GLI OSTACOLI PER UNICREDIT SU BANCO BPM
Intanto per Unicredit la strada che porta a Banco Bpm sarebbe sempre più in salita. Secondo indiscrezioni, la banca guidata da Andrea Orcel avrebbe fatto richiesta alla Consob di sospendere l’Ops su Banco Bpm, in modo da poter negoziare con il governo i paletti del Golden Power. Ma, a meno di colpi di scena, come riportato da Il Giornale, si prevede una risposta negativa da parte della Commissione, che può prendersi fino a 15 giorni di tempo. Dai negoziati con il governo, si capirà se Unicredit ritirerà la sua offerta su Piazza Meda. La scadenza per farlo è fine giugno. Mentre un’altra scadenza, quella dell’esame dell’Antitrust Ue, è stata posticipata dal 4 al 19 giugno.
I DUBBI DEI SOCI DI GENERALI SU NATIXIS
L’altra partita è quella di Generali, di cui domani si riunirà il consiglio di amministrazione per approvare i conti del primo trimestre dell’anno. Secondo Il Sole 24 Ore, sul tavolo ci sarà anche la nomina degli advisor “per la valutazione della proposta di Mediobanca per Banca Generali”. Dovrebbe servire, infatti, sia consulenza legale sia consulenza finanziaria. Ma seppur non prevista in agenda, ci sarà un elefante nella stanza nella riunione di domani: l’accordo con Natixis. Il Sole 24 Ore riporta il pensiero di molti azionisti (senza citarli) della compagnia assicurativa, che non vogliono “in alcun modo forzare la mano” e chiedono cautela per “evitare di andare a sbattere contro il muro del Golden Power”. Tanto da chiedersi “se valga la pena correre il rischio di incappare in paletti insormontabili, visti quelli imposti sull’operazione bancaria” di Unicredit-Banco Bpm. I dubbi crescono.

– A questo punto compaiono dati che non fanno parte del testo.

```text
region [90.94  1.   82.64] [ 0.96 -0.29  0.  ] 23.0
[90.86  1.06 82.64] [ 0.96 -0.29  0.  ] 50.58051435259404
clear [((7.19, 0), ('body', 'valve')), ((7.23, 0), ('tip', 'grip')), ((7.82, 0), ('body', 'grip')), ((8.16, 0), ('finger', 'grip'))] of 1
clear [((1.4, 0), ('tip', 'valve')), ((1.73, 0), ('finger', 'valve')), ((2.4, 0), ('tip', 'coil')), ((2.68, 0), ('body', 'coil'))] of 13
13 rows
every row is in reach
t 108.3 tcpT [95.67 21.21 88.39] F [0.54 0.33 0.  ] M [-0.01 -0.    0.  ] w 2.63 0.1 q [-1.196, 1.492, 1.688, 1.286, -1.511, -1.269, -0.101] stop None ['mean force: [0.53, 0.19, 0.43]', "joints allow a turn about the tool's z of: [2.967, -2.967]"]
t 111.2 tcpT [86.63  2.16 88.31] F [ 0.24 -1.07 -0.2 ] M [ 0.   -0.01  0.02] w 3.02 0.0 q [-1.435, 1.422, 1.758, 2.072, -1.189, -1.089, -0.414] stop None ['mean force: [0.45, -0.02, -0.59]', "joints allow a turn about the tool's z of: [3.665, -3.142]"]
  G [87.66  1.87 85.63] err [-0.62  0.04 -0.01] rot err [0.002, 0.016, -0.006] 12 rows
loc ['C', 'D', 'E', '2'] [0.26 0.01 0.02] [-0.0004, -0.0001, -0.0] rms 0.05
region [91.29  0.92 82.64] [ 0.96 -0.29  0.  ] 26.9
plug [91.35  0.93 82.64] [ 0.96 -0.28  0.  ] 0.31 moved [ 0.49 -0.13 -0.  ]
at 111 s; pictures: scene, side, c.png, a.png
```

L’APPELLO DI PATUELLI (ABI) PRO GRANDI GRUPPI, QUINDI PRO UNICREDIT-BPM…
In tutto ciò, nei vari intrecci del risiko bancario, si erge l’intervento del presidente dell’Abi (Associazione Bancaria Italiana), Antonio Patuelli. In un’intervista di apertura della cerimonia del Premio BancaFinanza 2025, Patuelli ha fatto un simil appello: “Negli Stati Uniti e in Asia ci sono dei colossi, in Europa abbiamo varie tipologie di banche ed è un bene, ma se vogliano essere competitivi a livello internazionale bisogna che si creino anche grandi gruppi competitivi con i principali nel mondo. L’Italia ha attraversato una crisi bancaria dal 2015 al 2021, ma non abbiamo mai alzato nessuna barriera contro l’ingresso di capitali stranieri nelle nostre banche. Penso che sarebbe un errore da parte delle istituzioni europee ostacolare i capitali esteri, anche perché significherebbe violare il pilastro fondamentale dell’Unione Europea: il libero mercato”. Quindi, in pratica, viva i grandi gruppi bancari, viva il risiko bancario, viva le Ops.